Le muevo el culo hacia adelante y hacia atrás y con cada movimiento mi orgasmo se multiplica. Soy una playa, empujada por la energía de la marea que se retira y vuelve contra mí, una ola tras otra, en una sinfonía de placer. El efecto de lo que me dio a oler empieza a ceder y ahora el culo me duele, empalada como estoy por la carne generosa del señor Ka, que no se detiene y sigue bombeando y golpeando su cuerpo contra el mío. Se va para atrás y casi la saca de mi agujero, pero deja la cabeza adentro y vuelve con fuerza a meterla y sus huevos rozan los míos hasta la próxima oleada.

Me lo saco de encima y lo arrastro a la cama. Nos volvemos a besar con furia de amantes. Su boca huele a sexo. La faldita cae al piso y me pongo en cuatro como un perrito sobre las sábanas desordenadas. Me vuelve a lubricar y esta vez la cabeza entra con dolor hasta que llega el cuerpo de la polla y se acomoda a mi entrada y ya no me duele. Ka es un experto en demorarse, en saborearme. Y como se tarda, me toco, me masturbo para que se me pare de nuevo, de tan caliente que me tiene, follándome como a una perra. Le escucho un gemido sordo, grave, como de angustia. De repente se queda quieto, adentro, como esperando. La pija le palpita y el placer de la carne viva, latiendo, me asfixia. Al ratito vuelve a empezar, y mi respiración marca el ritmo de los sentidos: exhalo con grito de gata cuando entra, e inhalo cuando sale, en eso consiste mi gemido, tan felino que el señor Ka empieza a temblar como una hoja y en el último empuje, cuando siento que se tensa y me llena el culo con su palo duro y tibio, se derrama, se rompe, con un grito que me da miedo de que le esté pasando algo malo, la muerte dulce le dicen. Se le pone aún más dura —cómo es posible, pienso— y se convulsiona, apenas antes de que un torrente de semen me inunde las entrañas. No se apura, se demora en el orgasmo. Cada tanto le vienen arrebatos, un espasmo más leve y otro más, como el eco en la montaña. Se apaga pero igual se queda adentro, el tiempo en que siento que la pija se ablanda como la manteca hasta salirse. Y cuando la saca finalmente, un chorro de leche se derrama como el hilo de una catarata por mi pierna. Y cuando se va, cuando afloja la presión de su carne dentro de mí, me viene un segundo orgasmo, suave, placentero, delicioso que me hace suspirar hasta desmayarme entre las sábanas.
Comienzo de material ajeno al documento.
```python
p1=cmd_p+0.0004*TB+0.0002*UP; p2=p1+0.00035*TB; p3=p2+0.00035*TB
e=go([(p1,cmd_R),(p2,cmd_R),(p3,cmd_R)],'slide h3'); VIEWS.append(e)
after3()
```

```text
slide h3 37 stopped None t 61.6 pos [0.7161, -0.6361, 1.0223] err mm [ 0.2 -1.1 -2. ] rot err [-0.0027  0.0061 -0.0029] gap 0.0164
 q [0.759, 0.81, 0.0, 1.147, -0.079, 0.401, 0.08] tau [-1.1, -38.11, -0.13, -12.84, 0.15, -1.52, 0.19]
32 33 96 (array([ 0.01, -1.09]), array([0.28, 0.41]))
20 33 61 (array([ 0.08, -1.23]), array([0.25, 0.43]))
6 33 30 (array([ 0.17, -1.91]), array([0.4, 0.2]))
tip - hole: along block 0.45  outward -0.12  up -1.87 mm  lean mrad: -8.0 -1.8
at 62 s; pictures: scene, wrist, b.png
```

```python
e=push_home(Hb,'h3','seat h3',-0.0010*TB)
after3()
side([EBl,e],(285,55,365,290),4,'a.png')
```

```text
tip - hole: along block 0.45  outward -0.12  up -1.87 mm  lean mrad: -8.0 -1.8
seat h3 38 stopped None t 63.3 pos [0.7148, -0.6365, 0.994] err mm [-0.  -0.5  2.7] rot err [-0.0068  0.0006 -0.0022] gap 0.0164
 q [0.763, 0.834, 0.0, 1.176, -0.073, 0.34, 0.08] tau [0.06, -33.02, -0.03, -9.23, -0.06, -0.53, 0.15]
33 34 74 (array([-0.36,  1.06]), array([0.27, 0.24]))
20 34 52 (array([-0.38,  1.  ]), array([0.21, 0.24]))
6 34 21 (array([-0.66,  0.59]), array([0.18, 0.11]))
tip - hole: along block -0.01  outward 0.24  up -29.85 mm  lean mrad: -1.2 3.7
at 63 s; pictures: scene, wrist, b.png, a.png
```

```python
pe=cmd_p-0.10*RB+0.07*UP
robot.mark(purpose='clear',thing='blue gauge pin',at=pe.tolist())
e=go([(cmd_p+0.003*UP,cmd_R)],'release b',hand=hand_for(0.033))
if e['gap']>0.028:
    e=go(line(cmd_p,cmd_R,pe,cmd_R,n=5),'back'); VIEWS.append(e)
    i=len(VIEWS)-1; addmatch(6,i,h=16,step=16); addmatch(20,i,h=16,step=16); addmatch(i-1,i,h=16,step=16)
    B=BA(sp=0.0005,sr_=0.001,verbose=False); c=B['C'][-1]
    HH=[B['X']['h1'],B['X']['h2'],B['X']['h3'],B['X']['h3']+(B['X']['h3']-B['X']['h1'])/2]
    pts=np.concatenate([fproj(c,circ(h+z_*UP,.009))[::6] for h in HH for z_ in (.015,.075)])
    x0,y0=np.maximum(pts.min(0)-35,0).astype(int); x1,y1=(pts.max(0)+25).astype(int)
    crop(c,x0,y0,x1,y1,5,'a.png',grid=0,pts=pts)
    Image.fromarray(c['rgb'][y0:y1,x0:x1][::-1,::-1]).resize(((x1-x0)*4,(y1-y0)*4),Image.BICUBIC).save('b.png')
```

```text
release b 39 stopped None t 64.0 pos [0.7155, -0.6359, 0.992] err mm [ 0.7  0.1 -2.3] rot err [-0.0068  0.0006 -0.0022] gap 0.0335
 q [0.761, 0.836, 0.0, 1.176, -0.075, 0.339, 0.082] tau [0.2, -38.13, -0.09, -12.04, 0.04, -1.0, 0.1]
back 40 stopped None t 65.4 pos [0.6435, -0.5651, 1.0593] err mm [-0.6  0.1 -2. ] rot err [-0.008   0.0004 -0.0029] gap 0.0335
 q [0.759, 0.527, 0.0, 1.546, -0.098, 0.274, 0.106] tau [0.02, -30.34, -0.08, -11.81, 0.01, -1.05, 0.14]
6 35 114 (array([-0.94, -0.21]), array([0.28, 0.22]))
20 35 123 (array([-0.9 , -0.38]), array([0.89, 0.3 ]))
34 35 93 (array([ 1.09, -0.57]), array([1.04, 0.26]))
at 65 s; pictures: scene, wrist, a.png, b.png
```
Desperté con los golpecitos en la puerta, el sol del mediodía difuminaba las formas de la terraza. Era un botones que traía un carrito con comida. Lo recibí envuelto en una bata sedosa que encontré al pie de la cama. El señor Ka no estaba pero en el carrito había una nota con los billetes, dos mil más que lo acordado. Me sentí muy puta. También me había dejado varias bolsas con ropa y zapatos de regalo.

Me enteré por Giuliani que, antes de irse para el aeropuerto, Fukuhara había firmado el contrato. Cuando comprobé que el banco había acreditado el cheque de la empresa mandé el telegrama de renuncia.